North Summer Festival sans fausse note

Dix-sept concerts en l’espace de deux jours, avec des pointures internationales pour tous les âges: pari réussi pour cette première tentative frontalière.

Thomas Turillon

Le North Summer Festival a tenu ses promesses en offrant un éclectisme musical. Un grand écart même! De quoi contenter un public très vaste qui était au rendez-vous: 32 000 festivaliers.

«Baby, baby, baby ooooh»

Samedi, la tête d’affiche était Justin Bieber qui est monté avec 20 minutes d’avance sur scène, laissant à peine le temps au Dj Martin Garrix de remballer sa platine. Pour son unique concert franco-belge de l’année, le jeune homme de 23 ans a pris le micro sur la frontière, dans l’Arena du stade Pierre Mauroy. De quoi vibrer aux antipodes du précédent concert qui fut... Les Vieilles Canailles!

Les «Beliebers» comme sont surnommés les fans de Bieber ont fait le pied de grue très tôt pour pouvoir être au premier rang. Ils ont pu apprécier des tubes de la première heure, datant de l'époque de la mèche, comme «Baby», mais aussi des biens plus récents. Le public - bien plus diversifié qu'on aurait pu le penser - a notamment apprécié une version «avec ma guitare» a-t-il dit en français, seul en scène, de «I want let go» lors de ce «Purpose Tour» débuté en mars... 2016 (!) enchaînant les stades (il était dès le lendemain à Francfort).

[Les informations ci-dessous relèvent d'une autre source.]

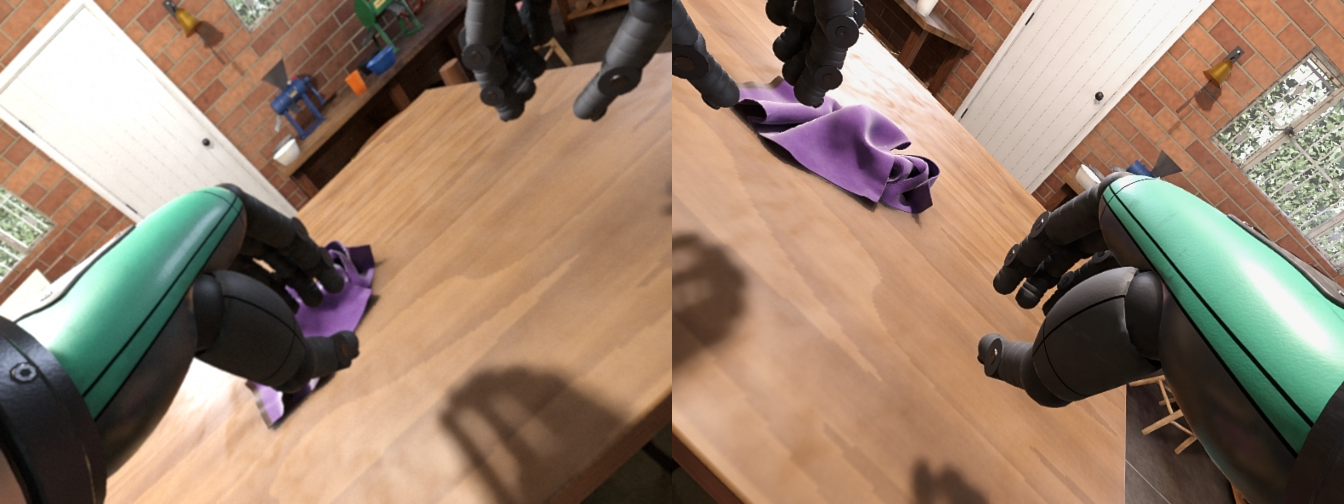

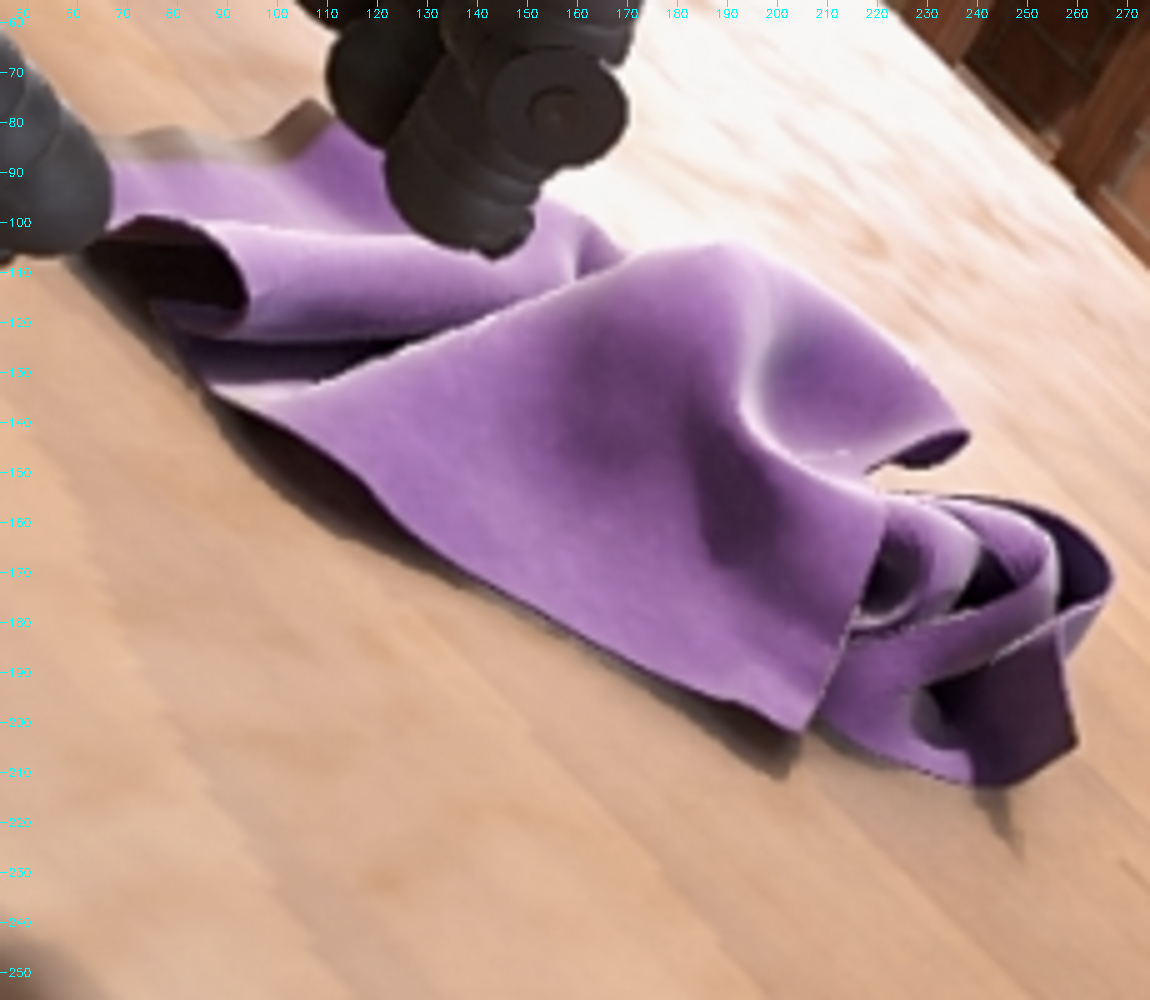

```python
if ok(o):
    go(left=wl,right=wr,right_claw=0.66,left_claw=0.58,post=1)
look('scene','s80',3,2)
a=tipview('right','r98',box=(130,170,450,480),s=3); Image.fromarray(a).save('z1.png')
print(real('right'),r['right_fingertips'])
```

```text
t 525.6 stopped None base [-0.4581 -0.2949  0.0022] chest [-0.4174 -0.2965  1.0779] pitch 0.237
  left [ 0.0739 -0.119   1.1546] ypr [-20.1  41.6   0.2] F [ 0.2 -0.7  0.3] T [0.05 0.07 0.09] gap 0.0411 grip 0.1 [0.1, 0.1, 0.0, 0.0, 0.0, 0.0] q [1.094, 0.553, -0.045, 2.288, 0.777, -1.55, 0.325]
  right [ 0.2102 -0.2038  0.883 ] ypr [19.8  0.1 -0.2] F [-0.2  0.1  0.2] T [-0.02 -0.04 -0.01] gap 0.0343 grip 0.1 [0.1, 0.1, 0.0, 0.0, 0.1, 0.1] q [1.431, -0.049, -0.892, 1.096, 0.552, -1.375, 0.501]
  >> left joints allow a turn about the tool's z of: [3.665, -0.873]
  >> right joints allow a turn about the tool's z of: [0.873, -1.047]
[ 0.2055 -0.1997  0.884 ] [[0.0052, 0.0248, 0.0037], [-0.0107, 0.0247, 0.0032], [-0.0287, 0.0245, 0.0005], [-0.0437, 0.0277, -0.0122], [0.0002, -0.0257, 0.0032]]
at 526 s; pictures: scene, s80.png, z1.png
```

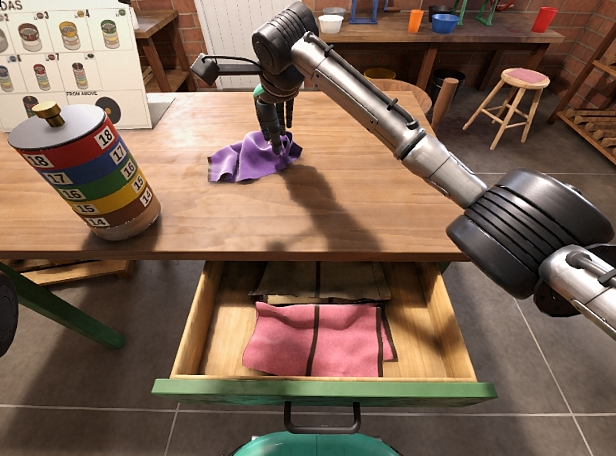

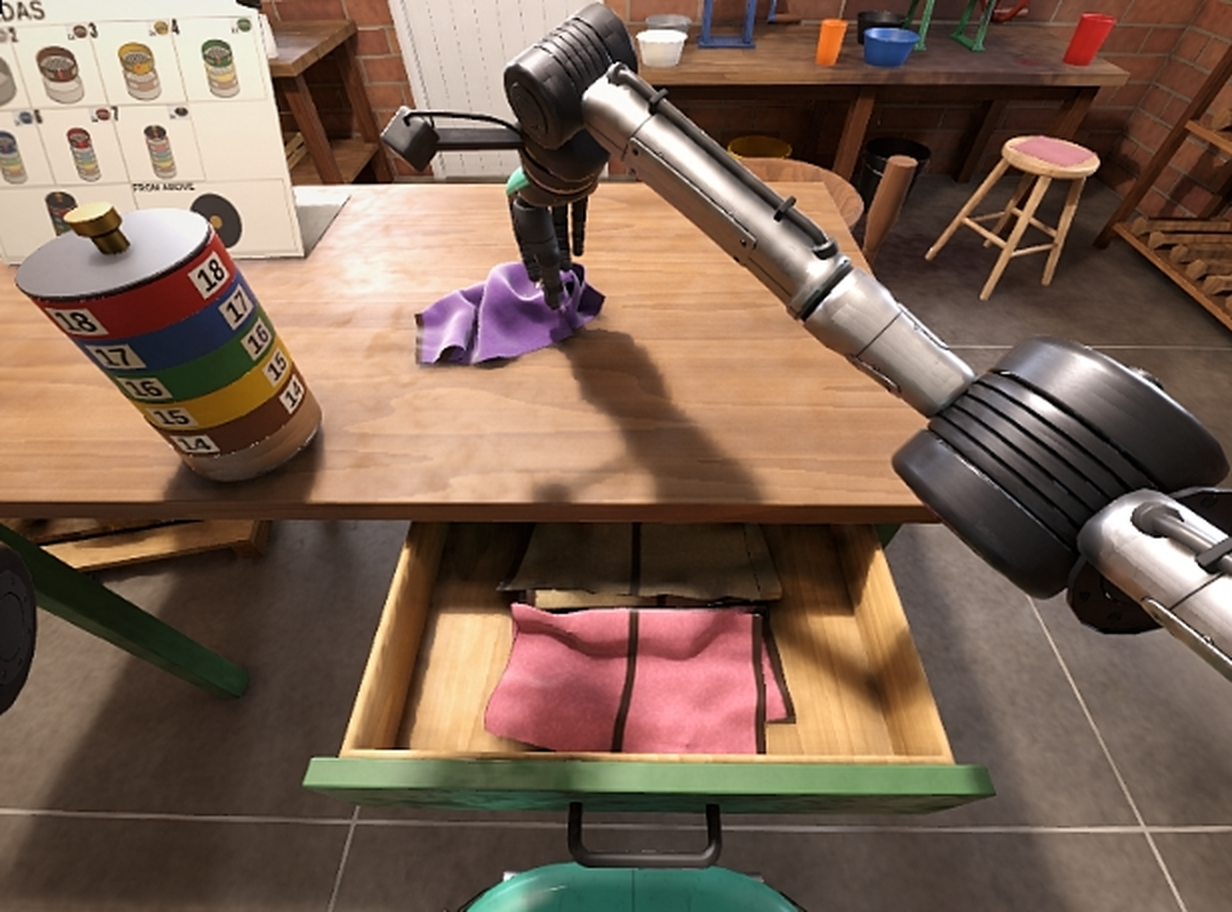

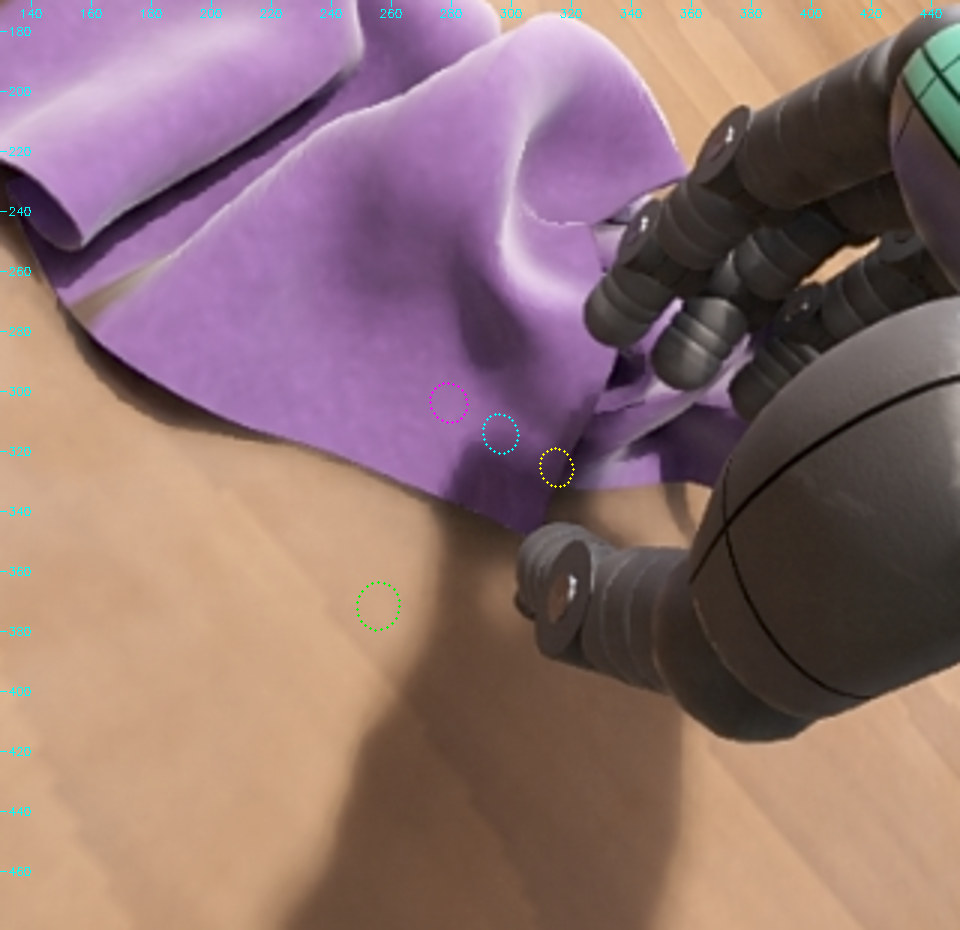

Il aura donc été précédé par Klingande, deux amis voisins de chez nous (Croix) qui ont proposé leur musique électronique. Ils ont ensuite fait place à l’un des Dj’s stars, Martin Garrix, qui s’est fameusement donné durant plus 1h30. Dans la foulée de sa prestation, le garçon est tout de suite monté dans son jet l’attendant sur le tarmac de Lesquin afin d’assurer un autre set, un peu plus dans le nord de l’Europe, dans la même soirée!

Un duo Sting-Ibrahim Maalouf

Le dimanche, l’avancée a été démontée pour offrir une scène «classique» d’artistes face au public. Bien que la salle fût moins pleine que la veille (15 000 spectateurs pour Sting contre 27 000 pour Justin Bieber), c’est d’une très belle manière que le festival s’est clôturé, avec Sting et son rock. Il a enchaîné les tubes essentiellement issus de son ex-groupe Police. Il était entouré de ses musiciens et de ses deux choristes... parmi lesquels Joe Sumner qui n’est autre que son fils qu’il a présenté en français.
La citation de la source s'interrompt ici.